SAITOH: Yes. I thought that players would normally just go through the game without reading them, but if they did take the time out to read them, it would give the game an extra dimension. I had a lot of fun thinking this while I was writing.

Q: You put in a lot of stuff that would have FFXII fans grinning if they took the time to read it.

SAITOH: Originally it wasn't divided into "News" and "Glossary," and you just moved your cursor over an item to receive an explanation for it. I thought it would be really boring if all you got to read was a straightforward explanation, though, so I tried to make things more interesting by adding flavor text, like in a CCG.

Q: The Ship's Log that Vaan and the others write in really added a lot of flavor.

SAITOH: That was also originally just a very basic outline, but I showed it to Toriyama and he said "This isn't what I want!"

TORIYAMA: Nowadays, there are a lot of people who keep public diaries, like blogs. Using the kinds of things they write as my standard, I thought that might be a more interesting addition to the game. There were fun ways you could show character through it, like deciding that Vaan never uses big words.

Q: The keyword "something important" appears many times in the game's story. Could you explain what "something important" really means?

TORIYAMA: I can't give a definitive statement on it, but I think each player will think about it in relation to their own lives, and they'll know.

SAITOH: All of the characters give hints to it in what they say.

TORIYAMA: And then each player can say figure it out for themselves, what each character's 'something important' is.

Q: Of all the things communicated by the story and all the things to see, what do you really want the players to get out of it?

SAITOH: I want players to really get the impression of things like "Cu Sith is a useful forger" and "Ba'Gamnan is a nasty pest" and other characters' traits, not just from their images, but from the little details of what they say, and perceive their gradual changes of heart. If they can pick up on this and suddenly notice a little change and another face of a character and think "Oh!" then I'll be very happy.

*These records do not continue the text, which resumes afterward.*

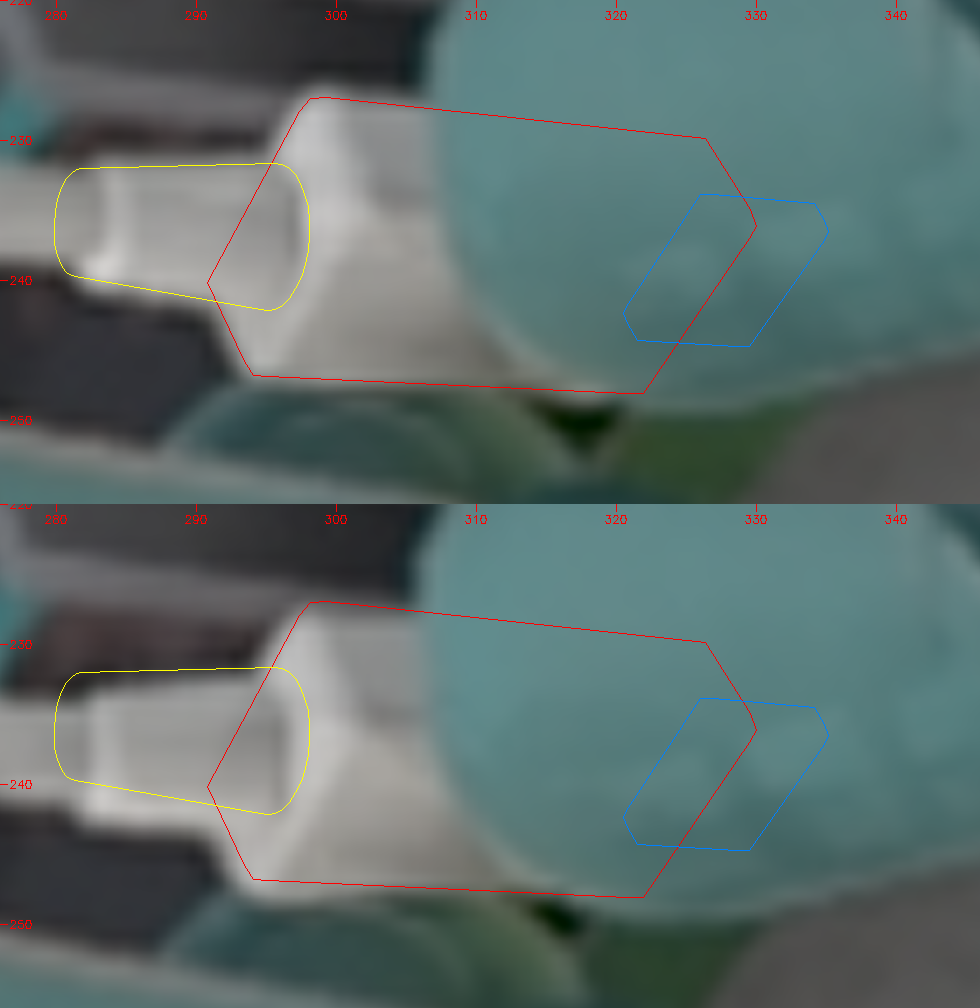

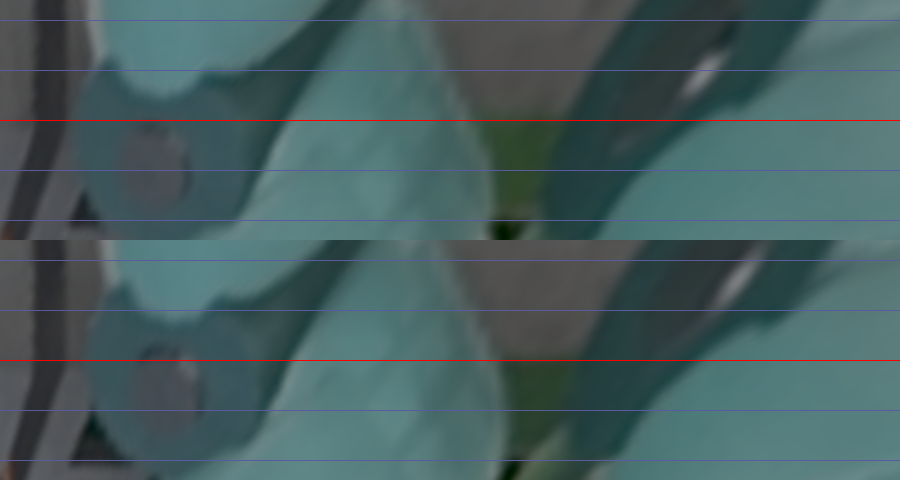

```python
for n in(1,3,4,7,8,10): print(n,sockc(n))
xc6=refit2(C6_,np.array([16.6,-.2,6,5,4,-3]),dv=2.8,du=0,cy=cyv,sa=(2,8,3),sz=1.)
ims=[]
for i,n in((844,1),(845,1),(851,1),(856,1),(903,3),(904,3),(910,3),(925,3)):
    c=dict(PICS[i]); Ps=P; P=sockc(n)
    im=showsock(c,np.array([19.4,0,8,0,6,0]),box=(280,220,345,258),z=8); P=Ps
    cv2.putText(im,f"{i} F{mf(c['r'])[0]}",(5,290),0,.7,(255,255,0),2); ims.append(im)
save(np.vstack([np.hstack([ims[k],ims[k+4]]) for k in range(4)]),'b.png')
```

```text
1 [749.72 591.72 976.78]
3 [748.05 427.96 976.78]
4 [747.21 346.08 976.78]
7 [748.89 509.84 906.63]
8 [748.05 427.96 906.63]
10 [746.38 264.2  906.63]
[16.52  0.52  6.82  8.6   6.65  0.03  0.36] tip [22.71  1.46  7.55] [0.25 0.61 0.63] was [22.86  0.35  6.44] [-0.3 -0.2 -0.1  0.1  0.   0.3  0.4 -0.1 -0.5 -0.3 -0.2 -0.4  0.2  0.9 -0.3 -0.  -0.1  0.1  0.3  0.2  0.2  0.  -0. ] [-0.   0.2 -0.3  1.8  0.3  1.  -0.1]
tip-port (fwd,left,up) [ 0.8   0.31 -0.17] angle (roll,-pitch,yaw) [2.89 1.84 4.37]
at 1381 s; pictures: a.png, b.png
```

ISHIYAMA: Games are meant to be entertainment, so really I just want to get across the feeling of heart-pounding excitement and exhilaration. The organization of the story and the way events are portrayed, and the expression of dialogue, all that construction, I hope that it will surprise people and get them feeling something, and if they think that it is fun and interesting, that will be enough to satisfy me.

TORIYAMA: The thing I most want them to see is the growth of Vaan and Penelo over the course of the game. Obviously they grew over the course of FFXII too, but I wanted to portray them as sort of reaching the next level of maturity. We talked about how to draw that out amongst the staff many times, and the result is something that is only shown in the game's secret ending. That is something the player will have to work on their own to achieve.

Another interview down. What do you think? Did the creators of Revenant Wings stay true to the original game, or did Mr. Toriyama overstep his bounds?